Exemple : Ignorer un avertissement de sécurité au début du jeu entraîne un incident mineur. Plus tard, ce même problème se transforme en une crise majeure qui change la fin de l’histoire. - Acceptez la complexité morale. Ne présentez pas chaque choix comme étant clairement bon ou mauvais. Laissez les joueurs se confronter à cette difficulté.
Exemple : Faut-il saboter une usine corrompue ? Vous enfreindriez la loi mais vous protégeriez les travailleurs. Il n’y a pas de réponse facile et c’est justement le but.
7. Séquence des événements et déroulement de l’histoire
L’ordre dans lequel vous disposez les événements détermine l’atmosphère de l’histoire. Un bon déroulement incite les joueurs à aller de l’avant, fait monter la tension aux moments opportuns et rend l’enjeu social de plus en plus concret au fur et à mesure que le jeu avance.
- Étape 1 : Planifiez le rythme général de l’histoire.

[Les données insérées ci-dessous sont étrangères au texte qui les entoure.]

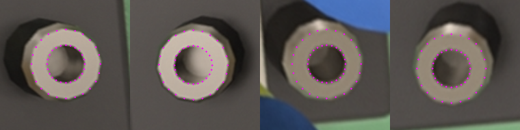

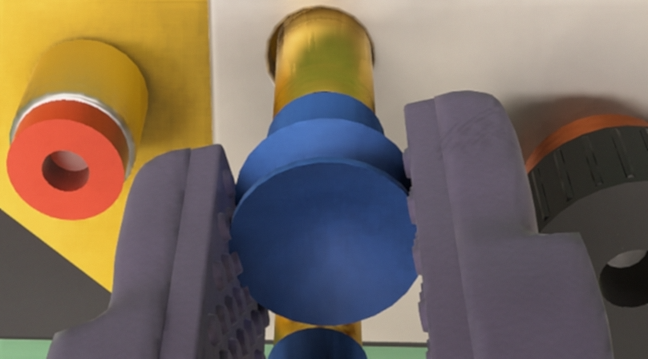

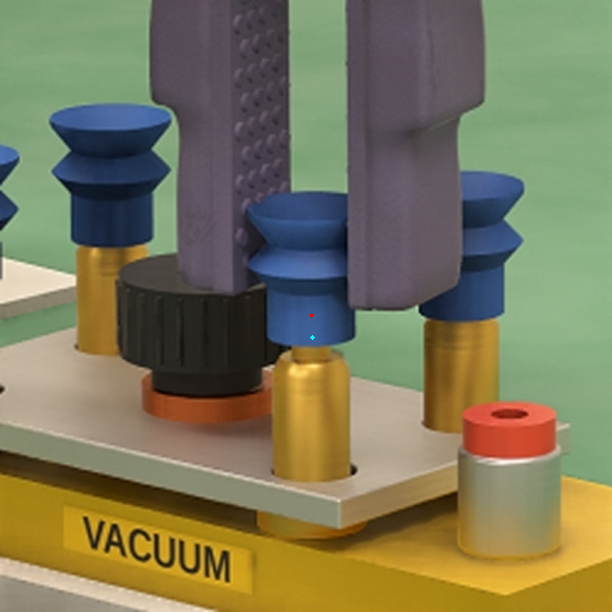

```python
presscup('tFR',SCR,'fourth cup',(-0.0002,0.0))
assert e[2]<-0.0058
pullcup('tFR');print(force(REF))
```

Réfléchissez à la manière dont la tension et les révélations s’intensifient du début à la fin.
Exemple : Dans un jeu sur le travail illégal, l’histoire commence par des documents administratifs qui ne collent pas, évolue vers des preuves d’abus à l’égard des travailleurs et se termine par une confrontation avec la direction. - Étape 2 : Organisez l’histoire en temps forts. Chaque moment doit mener naturellement au suivant, chaque nouvelle révélation s’appuyant sur ce qui l’a précédée.

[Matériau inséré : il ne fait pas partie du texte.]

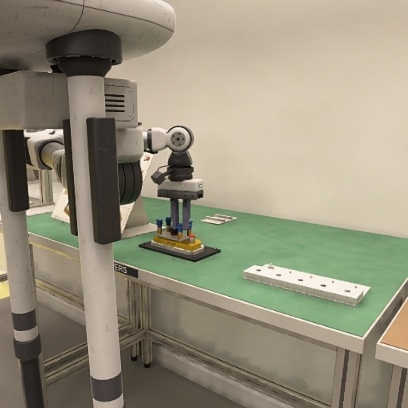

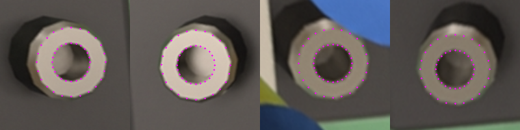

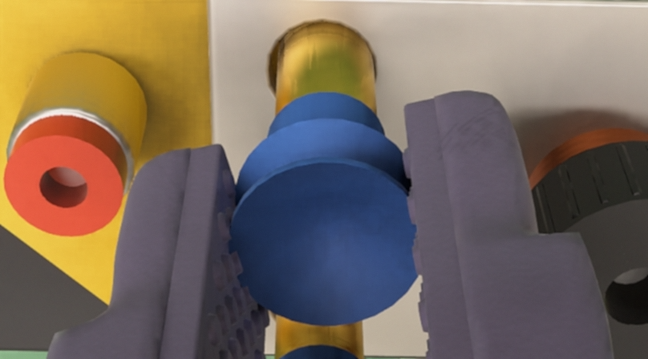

Exemple : Temps fort 1 : Une note confidentielle laisse entrevoir des faits de corruption. Temps fort 2 : Des contrats ou des preuves cachés sont mis au jour. Temps fort 3 : Les joueurs dévoilent les malversations et sortent avant qu’il ne soit trop tard. - Étape 3 : Faites en sorte que l’urgence se fasse de plus en plus sentir au fur et à mesure que le jeu avance. Chaque étape doit paraître plus grave ou plus complexe sur le plan moral que la précédente.

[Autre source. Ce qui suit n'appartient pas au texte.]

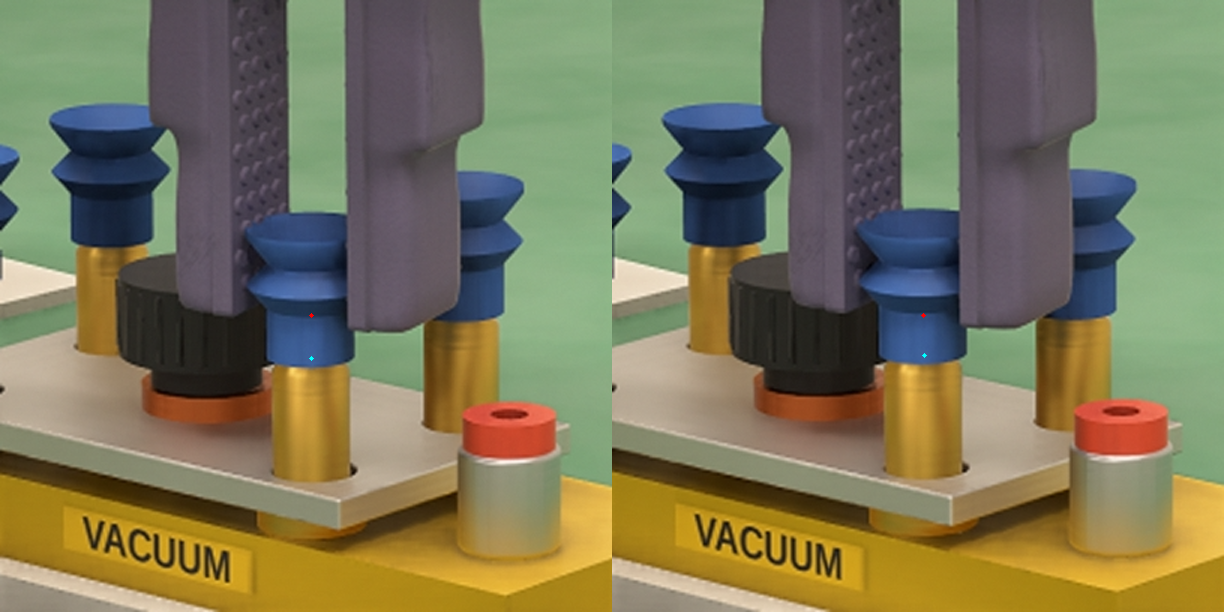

Exemple : Au début, les joueurs remarquent de petites infractions aux règles dans une usine. Plus tard, ils découvrent que les ouvriers courent un réel danger – les enjeux ne cessent de s’intensifier. - Faites évoluer les personnages au fil de l’histoire. Les personnages doivent évoluer au fil des événements : gagner en courage, faire des choix plus difficiles ou révéler de nouvelles facettes de leur personnalité.
Exemple : Un personnage de journaliste qui se montre prudent au début s’engage progressivement à révéler la vérité à mesure que les preuves s’accumulent. Son évolution reflète la dynamique de l’histoire. - Utilisez des indices annonciateurs. Glissez dès le début des indices qui porteront leurs fruits plus tard. Cela donne à l’histoire un aspect soigné et non aléatoire.
Exemple : Une note mentionnant un local de stockage fermé à clé au début de l’histoire prend toute son importance lorsque les joueurs y trouvent des preuves cruciales plus tard. - Équilibrez l’action avec des moments plus calmes. Tous les moments ne doivent pas nécessairement être intenses. Les moments de répit aident les joueurs à assimiler émotionnellement ce qui se passe.
Exemple : Après avoir mis au jour un cas de corruption, donnez aux joueurs un moment pour lire le journal intime d’une personne touchée par cette affaire avant la confrontation finale. Cela ajoute de la profondeur et une charge émotionnelle.